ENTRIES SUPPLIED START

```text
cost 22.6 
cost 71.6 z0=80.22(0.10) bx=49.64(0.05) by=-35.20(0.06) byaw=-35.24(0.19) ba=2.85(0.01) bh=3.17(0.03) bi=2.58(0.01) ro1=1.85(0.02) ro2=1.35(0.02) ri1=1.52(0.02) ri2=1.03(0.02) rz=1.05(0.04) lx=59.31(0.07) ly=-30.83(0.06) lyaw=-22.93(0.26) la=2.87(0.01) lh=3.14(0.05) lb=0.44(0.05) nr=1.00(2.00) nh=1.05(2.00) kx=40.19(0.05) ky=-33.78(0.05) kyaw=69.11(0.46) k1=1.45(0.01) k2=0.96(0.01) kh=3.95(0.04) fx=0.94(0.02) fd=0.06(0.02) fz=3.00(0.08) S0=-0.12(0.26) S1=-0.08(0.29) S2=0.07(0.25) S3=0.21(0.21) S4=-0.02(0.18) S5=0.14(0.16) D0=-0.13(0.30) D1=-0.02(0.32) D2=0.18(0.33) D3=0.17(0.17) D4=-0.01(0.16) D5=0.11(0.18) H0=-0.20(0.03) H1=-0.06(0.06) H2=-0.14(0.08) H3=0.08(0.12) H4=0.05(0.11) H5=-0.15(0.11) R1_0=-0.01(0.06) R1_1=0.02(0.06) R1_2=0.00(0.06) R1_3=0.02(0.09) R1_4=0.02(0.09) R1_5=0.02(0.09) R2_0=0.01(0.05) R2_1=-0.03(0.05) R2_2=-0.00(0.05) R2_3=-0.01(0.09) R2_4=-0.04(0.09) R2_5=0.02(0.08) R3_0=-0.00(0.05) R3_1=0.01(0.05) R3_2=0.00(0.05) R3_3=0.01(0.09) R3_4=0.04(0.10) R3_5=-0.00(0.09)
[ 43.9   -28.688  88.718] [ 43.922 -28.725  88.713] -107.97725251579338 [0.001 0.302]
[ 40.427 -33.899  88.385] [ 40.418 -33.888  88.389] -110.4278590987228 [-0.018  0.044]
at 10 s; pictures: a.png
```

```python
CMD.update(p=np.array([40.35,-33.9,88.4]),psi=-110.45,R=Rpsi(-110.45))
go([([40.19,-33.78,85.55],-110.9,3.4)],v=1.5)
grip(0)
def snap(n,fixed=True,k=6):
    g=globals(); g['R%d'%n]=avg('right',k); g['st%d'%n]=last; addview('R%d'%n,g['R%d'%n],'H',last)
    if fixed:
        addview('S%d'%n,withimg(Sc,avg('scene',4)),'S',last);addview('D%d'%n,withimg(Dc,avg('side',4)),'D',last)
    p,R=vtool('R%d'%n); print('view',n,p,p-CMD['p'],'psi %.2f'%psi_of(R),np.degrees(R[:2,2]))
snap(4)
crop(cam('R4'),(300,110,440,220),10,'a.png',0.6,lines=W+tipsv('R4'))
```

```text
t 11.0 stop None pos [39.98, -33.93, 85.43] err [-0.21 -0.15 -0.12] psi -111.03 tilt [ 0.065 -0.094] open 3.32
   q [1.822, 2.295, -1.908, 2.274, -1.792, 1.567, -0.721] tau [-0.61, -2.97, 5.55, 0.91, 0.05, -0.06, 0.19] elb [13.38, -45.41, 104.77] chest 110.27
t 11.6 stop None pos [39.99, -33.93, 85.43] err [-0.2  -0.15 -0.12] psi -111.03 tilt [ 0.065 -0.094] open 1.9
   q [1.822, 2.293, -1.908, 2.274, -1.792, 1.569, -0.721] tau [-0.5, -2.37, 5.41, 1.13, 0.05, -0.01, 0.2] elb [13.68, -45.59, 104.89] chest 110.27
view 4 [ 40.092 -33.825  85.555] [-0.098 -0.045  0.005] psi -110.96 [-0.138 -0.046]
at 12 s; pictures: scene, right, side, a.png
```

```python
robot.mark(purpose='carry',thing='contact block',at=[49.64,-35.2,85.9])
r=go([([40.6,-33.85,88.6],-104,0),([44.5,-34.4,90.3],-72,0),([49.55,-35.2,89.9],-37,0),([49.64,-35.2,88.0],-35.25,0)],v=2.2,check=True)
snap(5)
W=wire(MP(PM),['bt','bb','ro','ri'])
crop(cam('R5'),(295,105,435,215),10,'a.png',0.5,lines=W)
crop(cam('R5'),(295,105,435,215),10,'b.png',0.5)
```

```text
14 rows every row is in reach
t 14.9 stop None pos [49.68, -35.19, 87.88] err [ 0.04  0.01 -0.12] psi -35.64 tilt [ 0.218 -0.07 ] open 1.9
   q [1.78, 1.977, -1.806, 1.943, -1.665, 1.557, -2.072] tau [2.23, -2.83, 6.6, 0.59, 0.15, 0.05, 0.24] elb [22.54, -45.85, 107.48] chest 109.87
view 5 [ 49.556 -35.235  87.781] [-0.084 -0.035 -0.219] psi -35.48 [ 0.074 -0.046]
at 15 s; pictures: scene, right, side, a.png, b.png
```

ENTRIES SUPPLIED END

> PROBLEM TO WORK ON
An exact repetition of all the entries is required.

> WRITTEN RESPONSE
```text
cost 22.6 
cost 71.6 z0=80.22(0.10) bx=49.64(0.05) by=-35.20(0.06) byaw=-35.24(0.19) ba=2.85(0.01) bh=3.17(0.03) bi=2.58(0.01) ro1=1.85(0.02) ro2=1.35(0.02) ri1=1.52(0.02) ri2=1.03(0.02) rz=1.05(0.04) lx=59.31(0.07) ly=-30.83(0.06) lyaw=-22.93(0.26) la=2.87(0.01) lh=3.14(0.05) lb=0.44(0.05) nr=1.00(2.00) nh=1.05(2.00) kx=40.19(0.05) ky=-33.78(0.05) kyaw=69.11(0.46) k1=1.45(0.01) k2=0.96(0.01) kh=3.95(0.04) fx=0.94(0.02) fd=0.06(0.02) fz=3.00(0.08) S0=-0.12(0.26) S1=-0.08(0.29) S2=0.07(0.25) S3=0.21(0.21) S4=-0.02(0.18) S5=0.14(0.16) D0=-0.13(0.30) D1=-0.02(0.32) D2=0.18(0.33) D3=0.17(0.17) D4=-0.01(0.16) D5=0.11(0.18) H0=-0.20(0.03) H1=-0.06(0.06) H2=-0.14(0.08) H3=0.08(0.12) H4=0.05(0.11) H5=-0.15(0.11) R1_0=-0.01(0.06) R1_1=0.02(0.06) R1_2=0.00(0.06) R1_3=0.02(0.09) R1_4=0.02(0.09) R1_5=0.02(0.09) R2_0=0.01(0.05) R2_1=-0.03(0.05) R2_2=-0.00(0.05) R2_3=-0.01(0.09) R2_4=-0.04(0.09) R2_5=0.02(0.08) R3_0=-0.00(0.05) R3_1=0.01(0.05) R3_2=0.00(0.05) R3_3=0.01(0.09) R3_4=0.04(0.10) R3_5=-0.00(0.09)
[ 43.9   -28.688  88.718] [ 43.922 -28.725  88.713] -107.97725251579338 [0.001 0.302]
[ 40.427 -33.899  88.385] [ 40.418 -33.888  88.389] -110.4278590987228 [-0.018  0.044]
at 10 s; pictures: a.png
```

```python
CMD.update(p=np.array([40.35,-33.9,88.4]),psi=-110.45,R=Rpsi(-110.45))
go([([40.19,-33.78,85.55],-110.9,3.4)],v=1.5)
grip(0)
def snap(n,fixed=True,k=6):
    g=globals(); g['R%d'%n]=avg('right',k); g['st%d'%n]=last; addview('R%d'%n,g['R%d'%n],'H',last)
    if fixed:
        addview('S%d'%n,withimg(Sc,avg('scene',4)),'S',last);addview('D%d'%n,withimg(Dc,avg('side',4)),'D',last)
    p,R=vtool('R%d'%n); print('view',n,p,p-CMD['p'],'psi %.2f'%psi_of(R),np.degrees(R[:2,2]))
snap(4)
crop(cam('R4'),(300,110,440,220),10,'a.png',0.6,lines=W+tipsv('R4'))
```

```text
t 11.0 stop None pos [39.98, -33.93, 85.43] err [-0.21 -0.15 -0.12] psi -111.03 tilt [ 0.065 -0.094] open 3.32
   q [1.822, 2.295, -1.908, 2.274, -1.792, 1.567, -0.721] tau [-0.61, -2.97, 5.55, 0.91, 0.05, -0.06, 0.19] elb [13.38, -45.41, 104.77] chest 110.27
t 11.6 stop None pos [39.99, -33.93, 85.43] err [-0.2  -0.15 -0.12] psi -111.03 tilt [ 0.065 -0.094] open 1.9
   q [1.822, 2.293, -1.908, 2.274, -1.792, 1.569, -0.721] tau [-0.5, -2.37, 5.41, 1.13, 0.05, -0.01, 0.2] elb [13.68, -45.59, 104.89] chest 110.27
view 4 [ 40.092 -33.825  85.555] [-0.098 -0.045  0.005] psi -110.96 [-0.138 -0.046]
at 12 s; pictures: scene, right, side, a.png
```

```python
robot.mark(purpose='carry',thing='contact block',at=[49.64,-35.2,85.9])
r=go([([40.6,-33.85,88.6],-104,0),([44.5,-34.4,90.3],-72,0),([49.55,-35.2,89.9],-37,0),([49.64,-35.2,88.0],-35.25,0)],v=2.2,check=True)
snap(5)
W=wire(MP(PM),['bt','bb','ro','ri'])
crop(cam('R5'),(295,105,435,215),10,'a.png',0.5,lines=W)
crop(cam('R5'),(295,105,435,215),10,'b.png',0.5)
```

```text
14 rows every row is in reach
t 14.9 stop None pos [49.68, -35.19, 87.88] err [ 0.04  0.01 -0.12] psi -35.64 tilt [ 0.218 -0.07 ] open 1.9
   q [1.78, 1.977, -1.806, 1.943, -1.665, 1.557, -2.072] tau [2.23, -2.83, 6.6, 0.59, 0.15, 0.05, 0.24] elb [22.54, -45.85, 107.48] chest 109.87
view 5 [ 49.556 -35.235  87.781] [-0.084 -0.035 -0.219] psi -35.48 [ 0.074 -0.046]
at 15 s; pictures: scene, right, side, a.png, b.png
```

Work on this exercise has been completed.